When you watch The King’s Speech on disk, be sure to listen to the original address on which the related scene of the film is based (or catch it on YouTube). It is moving seven decades later.
King George says, “We have been forced into a conflict. For we are called, with our allies, to meet the challenge of a principle, which if it were to prevail, would be fatal to any civilized order in the world. … Such a principle, stripped of all disguise, is surely the mere primitive doctrine that might makes right.”
The films about Harry Potter and George VI portray the defeat of a tyrant who would institute that primitive doctrine. Somebody like Hitler or his fictional counterpart Voldemort takes might, brute force, to its logical conclusion and attempts to impose universal enslavement.
Rand too had intimate knowledge of tyranny, having lived through Russia’s bloody revolution and escaped the oppressive Soviet regime, which slaughtered even more people than the Nazis did.

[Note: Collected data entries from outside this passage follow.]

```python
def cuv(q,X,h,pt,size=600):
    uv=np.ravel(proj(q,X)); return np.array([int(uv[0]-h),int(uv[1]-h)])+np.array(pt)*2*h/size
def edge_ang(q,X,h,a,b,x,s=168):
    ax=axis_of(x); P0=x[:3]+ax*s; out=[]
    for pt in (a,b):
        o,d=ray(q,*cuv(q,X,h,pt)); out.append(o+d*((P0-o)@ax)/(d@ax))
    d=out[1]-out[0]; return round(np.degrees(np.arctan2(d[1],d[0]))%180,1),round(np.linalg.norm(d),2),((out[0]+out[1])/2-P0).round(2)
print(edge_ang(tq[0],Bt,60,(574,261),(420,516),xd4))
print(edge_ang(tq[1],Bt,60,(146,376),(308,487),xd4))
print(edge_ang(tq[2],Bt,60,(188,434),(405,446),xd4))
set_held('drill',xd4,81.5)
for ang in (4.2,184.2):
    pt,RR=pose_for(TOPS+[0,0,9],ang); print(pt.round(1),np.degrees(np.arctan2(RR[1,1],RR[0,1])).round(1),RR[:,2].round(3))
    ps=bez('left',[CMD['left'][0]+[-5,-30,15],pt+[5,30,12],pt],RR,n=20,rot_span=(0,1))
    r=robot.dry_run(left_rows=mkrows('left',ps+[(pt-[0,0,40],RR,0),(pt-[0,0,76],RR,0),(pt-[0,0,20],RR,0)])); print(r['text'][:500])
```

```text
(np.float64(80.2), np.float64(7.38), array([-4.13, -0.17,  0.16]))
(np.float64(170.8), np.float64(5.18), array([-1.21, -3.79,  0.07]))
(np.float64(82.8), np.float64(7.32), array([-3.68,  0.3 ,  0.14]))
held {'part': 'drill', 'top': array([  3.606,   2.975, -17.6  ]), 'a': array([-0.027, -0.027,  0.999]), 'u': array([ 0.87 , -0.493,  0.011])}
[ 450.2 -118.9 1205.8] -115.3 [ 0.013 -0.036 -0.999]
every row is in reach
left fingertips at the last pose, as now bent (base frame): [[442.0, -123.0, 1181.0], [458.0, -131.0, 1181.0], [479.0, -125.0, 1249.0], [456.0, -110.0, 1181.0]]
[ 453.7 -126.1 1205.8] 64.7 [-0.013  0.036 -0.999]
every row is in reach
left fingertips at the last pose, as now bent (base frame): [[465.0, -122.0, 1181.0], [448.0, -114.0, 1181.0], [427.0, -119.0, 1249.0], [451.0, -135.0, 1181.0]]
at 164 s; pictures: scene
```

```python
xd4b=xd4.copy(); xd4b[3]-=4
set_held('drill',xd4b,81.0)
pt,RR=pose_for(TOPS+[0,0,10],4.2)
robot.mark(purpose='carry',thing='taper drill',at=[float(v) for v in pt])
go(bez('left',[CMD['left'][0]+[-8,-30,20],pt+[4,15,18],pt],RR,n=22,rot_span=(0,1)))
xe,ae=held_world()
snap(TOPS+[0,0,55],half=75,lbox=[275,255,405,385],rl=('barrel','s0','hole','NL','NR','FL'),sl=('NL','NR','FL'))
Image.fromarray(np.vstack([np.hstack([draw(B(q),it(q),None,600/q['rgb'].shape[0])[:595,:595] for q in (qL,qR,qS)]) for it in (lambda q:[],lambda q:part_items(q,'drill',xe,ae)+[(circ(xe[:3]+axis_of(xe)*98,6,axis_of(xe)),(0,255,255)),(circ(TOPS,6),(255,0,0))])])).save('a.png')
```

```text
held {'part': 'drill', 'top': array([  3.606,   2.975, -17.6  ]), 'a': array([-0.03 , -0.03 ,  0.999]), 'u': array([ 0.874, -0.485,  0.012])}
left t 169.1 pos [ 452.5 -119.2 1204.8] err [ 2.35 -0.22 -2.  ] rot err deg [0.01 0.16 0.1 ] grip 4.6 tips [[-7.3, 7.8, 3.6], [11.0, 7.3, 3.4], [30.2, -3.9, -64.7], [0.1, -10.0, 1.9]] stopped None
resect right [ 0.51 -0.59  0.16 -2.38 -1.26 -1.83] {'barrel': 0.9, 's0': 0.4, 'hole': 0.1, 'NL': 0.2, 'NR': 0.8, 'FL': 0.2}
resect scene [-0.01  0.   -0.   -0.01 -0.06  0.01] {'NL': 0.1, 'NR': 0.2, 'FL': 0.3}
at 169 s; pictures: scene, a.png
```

But Ayn Rand went further and fully articulated the opposite principle of “might makes right,” the principle of individual rights, according to which each individual holds the right to his own life and the fruits of his labor. If we wish to restore vitality to the “civilized order in the world,” it is the principle of individual rights for which we must fight.
The King’s Speech is spectacular, and the Potter film is very good. The film based on Rand’s novel, though flawed, is good enough to view and at times very moving. But, after you enjoy these movies as works as art, take to heart their warning against tyranny.
Benpercent commented May 6, 2011 at 9:20 AM
*Toy Store 3* is also another good film about combating tyranny. The toys actually find themselves in a dictatorship imposed within a daycare center where some “elite” toys live at the expense of other toys, and they work to establish a voluntary society.
Overall, it seems there’s a lot of films coming out lately about the evils of statism, at least implicitly. Could this be a sign of good ideas percolating in the culture?